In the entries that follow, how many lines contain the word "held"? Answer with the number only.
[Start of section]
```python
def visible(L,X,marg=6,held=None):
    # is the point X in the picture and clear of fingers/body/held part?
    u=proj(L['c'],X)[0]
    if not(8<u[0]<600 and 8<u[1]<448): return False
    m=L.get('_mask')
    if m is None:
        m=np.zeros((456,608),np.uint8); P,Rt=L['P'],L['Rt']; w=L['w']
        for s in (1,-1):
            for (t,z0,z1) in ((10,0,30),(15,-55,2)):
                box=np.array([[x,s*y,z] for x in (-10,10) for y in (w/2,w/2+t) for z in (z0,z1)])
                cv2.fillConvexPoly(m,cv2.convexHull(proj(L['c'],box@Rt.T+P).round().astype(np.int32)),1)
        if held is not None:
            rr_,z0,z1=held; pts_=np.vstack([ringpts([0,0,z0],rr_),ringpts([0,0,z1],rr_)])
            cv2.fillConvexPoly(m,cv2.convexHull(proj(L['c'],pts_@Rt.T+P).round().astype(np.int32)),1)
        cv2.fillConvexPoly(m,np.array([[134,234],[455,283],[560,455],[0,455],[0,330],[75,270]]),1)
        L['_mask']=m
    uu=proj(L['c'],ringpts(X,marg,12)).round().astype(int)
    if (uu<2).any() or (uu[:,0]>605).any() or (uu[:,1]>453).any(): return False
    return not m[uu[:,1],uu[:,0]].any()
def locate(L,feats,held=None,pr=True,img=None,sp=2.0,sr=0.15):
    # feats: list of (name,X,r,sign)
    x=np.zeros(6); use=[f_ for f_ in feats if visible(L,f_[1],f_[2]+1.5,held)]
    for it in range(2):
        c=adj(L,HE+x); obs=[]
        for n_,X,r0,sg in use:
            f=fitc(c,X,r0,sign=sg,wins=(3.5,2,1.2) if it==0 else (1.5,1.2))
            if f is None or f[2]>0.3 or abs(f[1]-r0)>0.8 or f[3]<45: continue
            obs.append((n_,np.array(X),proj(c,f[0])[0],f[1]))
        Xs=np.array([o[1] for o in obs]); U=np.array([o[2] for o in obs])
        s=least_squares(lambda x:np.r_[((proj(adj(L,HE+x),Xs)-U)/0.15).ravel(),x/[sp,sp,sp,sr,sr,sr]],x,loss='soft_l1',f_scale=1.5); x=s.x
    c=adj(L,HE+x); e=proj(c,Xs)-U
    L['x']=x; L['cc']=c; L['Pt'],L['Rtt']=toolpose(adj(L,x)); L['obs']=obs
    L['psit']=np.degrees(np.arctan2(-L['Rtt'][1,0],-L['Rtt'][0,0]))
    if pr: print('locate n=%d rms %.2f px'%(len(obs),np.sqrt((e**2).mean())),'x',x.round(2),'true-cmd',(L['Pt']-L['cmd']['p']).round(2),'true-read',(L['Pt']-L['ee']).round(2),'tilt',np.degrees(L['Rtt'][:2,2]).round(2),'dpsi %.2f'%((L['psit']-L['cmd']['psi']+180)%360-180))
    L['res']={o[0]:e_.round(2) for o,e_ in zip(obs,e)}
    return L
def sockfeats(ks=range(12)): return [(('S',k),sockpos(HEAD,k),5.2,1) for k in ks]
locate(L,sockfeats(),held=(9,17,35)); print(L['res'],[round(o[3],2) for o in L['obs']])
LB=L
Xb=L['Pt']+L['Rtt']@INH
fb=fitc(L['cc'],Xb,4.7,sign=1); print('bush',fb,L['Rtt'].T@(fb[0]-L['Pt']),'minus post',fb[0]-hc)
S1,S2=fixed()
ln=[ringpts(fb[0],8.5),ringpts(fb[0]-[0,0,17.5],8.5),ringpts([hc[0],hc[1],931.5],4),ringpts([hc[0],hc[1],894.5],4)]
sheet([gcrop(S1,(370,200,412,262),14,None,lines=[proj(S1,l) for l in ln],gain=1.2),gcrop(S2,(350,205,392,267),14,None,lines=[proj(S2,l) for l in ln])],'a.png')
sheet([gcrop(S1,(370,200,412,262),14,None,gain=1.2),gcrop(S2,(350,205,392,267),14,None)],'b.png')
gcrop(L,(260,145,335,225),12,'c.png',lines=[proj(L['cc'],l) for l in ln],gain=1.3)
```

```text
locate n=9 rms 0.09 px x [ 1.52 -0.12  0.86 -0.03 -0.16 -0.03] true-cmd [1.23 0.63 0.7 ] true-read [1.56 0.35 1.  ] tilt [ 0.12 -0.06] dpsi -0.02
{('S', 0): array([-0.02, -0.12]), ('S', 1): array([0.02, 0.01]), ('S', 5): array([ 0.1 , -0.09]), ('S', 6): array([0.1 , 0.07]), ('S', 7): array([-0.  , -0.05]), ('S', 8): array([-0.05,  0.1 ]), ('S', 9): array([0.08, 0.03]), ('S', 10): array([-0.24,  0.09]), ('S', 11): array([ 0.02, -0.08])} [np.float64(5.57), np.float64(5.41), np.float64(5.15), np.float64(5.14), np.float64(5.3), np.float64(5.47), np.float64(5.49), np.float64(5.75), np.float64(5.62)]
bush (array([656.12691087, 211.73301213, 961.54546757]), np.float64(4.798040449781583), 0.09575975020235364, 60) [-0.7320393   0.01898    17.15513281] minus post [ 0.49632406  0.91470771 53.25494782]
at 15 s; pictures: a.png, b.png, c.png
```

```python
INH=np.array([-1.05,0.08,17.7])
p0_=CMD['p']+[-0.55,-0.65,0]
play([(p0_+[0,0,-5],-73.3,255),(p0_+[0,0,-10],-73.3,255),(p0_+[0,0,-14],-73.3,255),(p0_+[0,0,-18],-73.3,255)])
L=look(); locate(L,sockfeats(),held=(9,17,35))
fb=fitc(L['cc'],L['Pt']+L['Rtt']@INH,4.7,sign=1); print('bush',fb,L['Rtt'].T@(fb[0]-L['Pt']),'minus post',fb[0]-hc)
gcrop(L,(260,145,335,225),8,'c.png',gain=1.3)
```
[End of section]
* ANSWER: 8